I love cooking! It goes without saying that I also love to eat good food. I love the adventure and even the romance associated with food. Dinner is the highlight of the day for many people because it brings everyone together. Every time I have a good meal I usually ask for the recipe. Over the years I have found that the best recipes are usually the simplest. You take a few good ingredients and mix them together to create a great meal. This makes cooking easy and simple, and doesn’t stress me out when I’m trying to make something new.

The same applies to success in business — simpler is usually better.

Since I’m always looking for good recipes, I have gathered quite a cookbook collection. I particularly like the ones that have step by step instructions with pictures. They’re simple to follow and usually have a really good culinary story with them, which makes them fun. The books I’ve kept usually have what I call “easy to make” recipes. 

The books that I usually don’t buy, or if I do I soon give away, are the ones that contain very complicated recipes with extensive steps for preparing the meal. They really stress me out. I look at the long list of ingredients and the large number of preparation steps and my mind just shuts down. I feel kind of defeated and lost because there is no way that I will have any fun making this complicated recipe, and my chances of success seem dismal at best. Not a nice feeling, so I avoid these recipes.

If you know me then you know that some of my favourite recipes come from Italian and Asian cuisines. I find many of their recipes extremely simple. They taste good, and they’re simple, and my success rate for preparing these types of meals has been pretty good. Rarely have they not worked out. Don’t get me wrong, I make lots of other cultural recipes as well, but I focus on Italian and Asian. Just make sure you have good ingredients to start with — the shorter list of ingredients in these simple recipes means you need to have the best quality to bring out the best flavour.

Just like the multitude of cookbooks out there, there’s tons of business articles and blogs in existence offering you the “secret to success.” You know, the type of articles that say “10, 25, or 101 Things You Need to Change/Do to Be Successful.” There are so many! I have read quite a few of them and they are constantly being posted on social media by many famous and intelligent people.

Many of these articles make great points, but as the list of 1,267 things I need to do to be successful keeps going, I begin to get the same feeling that I get when looking at those long, complicated recipes. “There is no way I am going to be able to do this well!” I think, and similar to those long recipes, I fear my chances of success are doomed to fail. Yet I continue to see these list type posts everywhere. Complicated intertwined lists. I guess you know where I am going with this. For me, these long complicated lists get put in the same place as those complex cookbooks I never use…

I don’t know about you, but I wholeheartedly try to make small changes every day to improve my business and professional life. I make myself a small “success recipe” everyday, with simple steps, and apply that to my work. The path to self-improvement in business is different for everyone but for me, I find it’s easier to concentrate and get things accomplished when I have a clear, simple plan in front of me, instead of 1,267 things to remember.  

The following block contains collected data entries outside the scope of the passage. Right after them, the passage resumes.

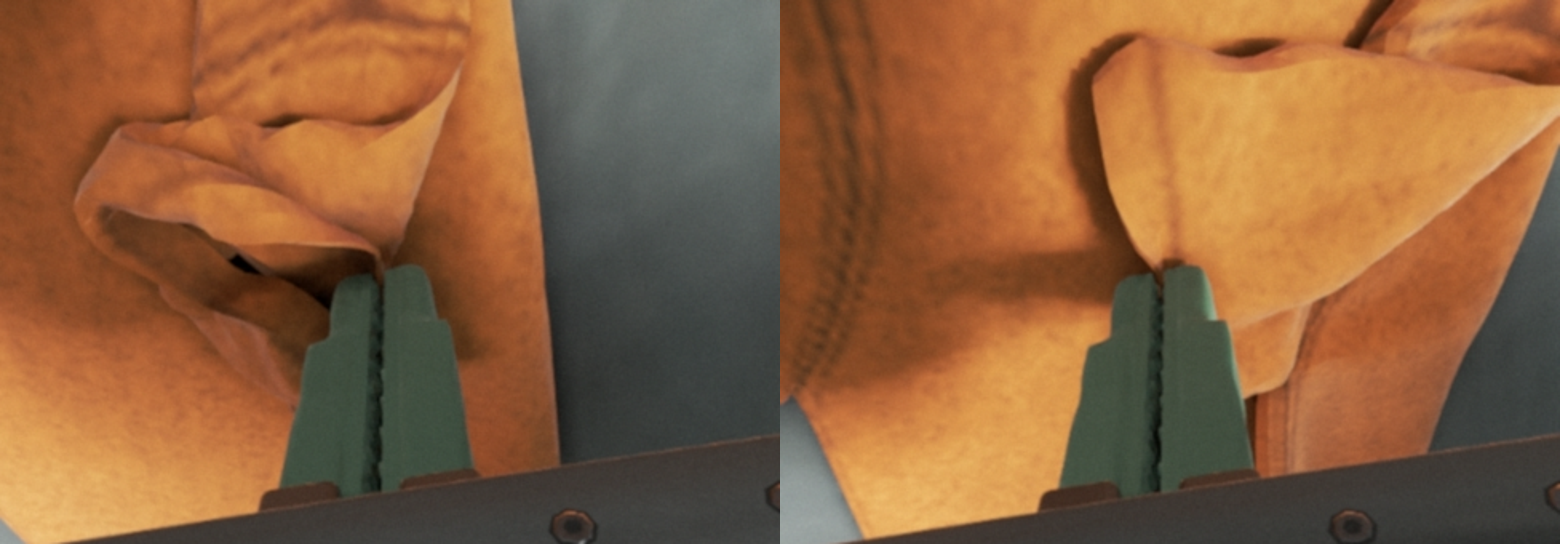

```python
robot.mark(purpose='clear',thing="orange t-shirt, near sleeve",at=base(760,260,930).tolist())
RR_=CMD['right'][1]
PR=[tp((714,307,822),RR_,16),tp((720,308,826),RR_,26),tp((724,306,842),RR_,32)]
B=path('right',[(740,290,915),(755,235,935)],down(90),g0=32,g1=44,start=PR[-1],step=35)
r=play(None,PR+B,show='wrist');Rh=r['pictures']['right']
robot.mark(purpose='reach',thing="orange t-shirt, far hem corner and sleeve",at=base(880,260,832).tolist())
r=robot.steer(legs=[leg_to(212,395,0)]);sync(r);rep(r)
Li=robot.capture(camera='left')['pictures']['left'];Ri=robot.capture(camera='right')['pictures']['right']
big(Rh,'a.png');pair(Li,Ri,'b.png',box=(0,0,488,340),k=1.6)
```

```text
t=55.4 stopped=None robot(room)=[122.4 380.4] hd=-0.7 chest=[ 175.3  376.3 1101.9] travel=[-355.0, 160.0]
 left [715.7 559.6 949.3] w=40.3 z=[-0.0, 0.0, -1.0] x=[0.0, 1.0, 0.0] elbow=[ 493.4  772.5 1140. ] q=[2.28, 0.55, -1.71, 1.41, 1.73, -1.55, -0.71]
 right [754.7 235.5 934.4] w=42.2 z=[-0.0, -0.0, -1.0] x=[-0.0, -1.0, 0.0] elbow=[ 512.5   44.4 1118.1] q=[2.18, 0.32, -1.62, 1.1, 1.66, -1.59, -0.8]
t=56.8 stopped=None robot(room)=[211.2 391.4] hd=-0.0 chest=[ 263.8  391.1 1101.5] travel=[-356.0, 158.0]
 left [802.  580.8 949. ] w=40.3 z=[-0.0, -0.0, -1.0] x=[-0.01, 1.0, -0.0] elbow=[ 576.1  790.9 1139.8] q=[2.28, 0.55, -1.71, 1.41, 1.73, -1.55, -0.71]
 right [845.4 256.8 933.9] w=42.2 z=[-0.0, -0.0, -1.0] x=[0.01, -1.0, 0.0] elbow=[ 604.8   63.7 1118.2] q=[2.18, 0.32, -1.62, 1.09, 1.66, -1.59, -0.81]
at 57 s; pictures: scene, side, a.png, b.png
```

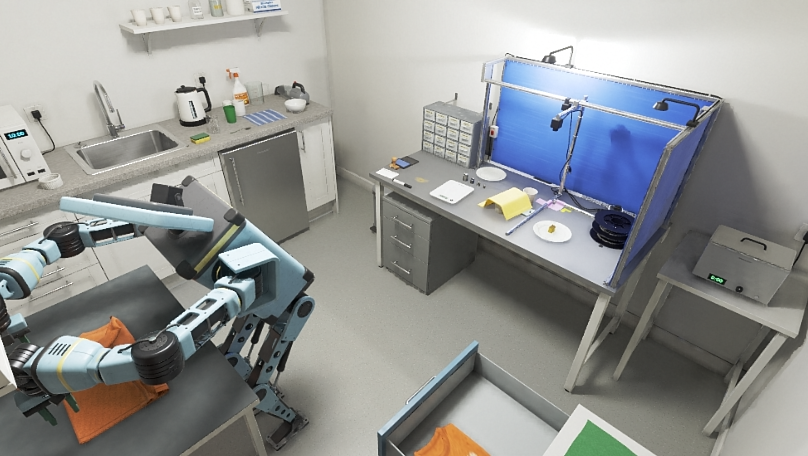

Everyone has strengths and weaknesses that need to be worked on. We just need to go out and find that nice, short recipe for improvement to master, and apply that recipe on a daily basis. That’s what I have been doing and I may not be super great at it yet, but I know I can make this recipe work. A simple plan for business improvement will still have challenges, just like finding really good quality ingredients for a nice meal can be difficult. But with an easy to follow plan, there won’t be an overwhelming number of things to focus on, so success instantly seems probable, instead of unlikely. 

I don’t want this to sound too simple, but like my Italian friends say, “Good ingredients will always shine through in the simplest recipe to create a great meal.” Bon appetit!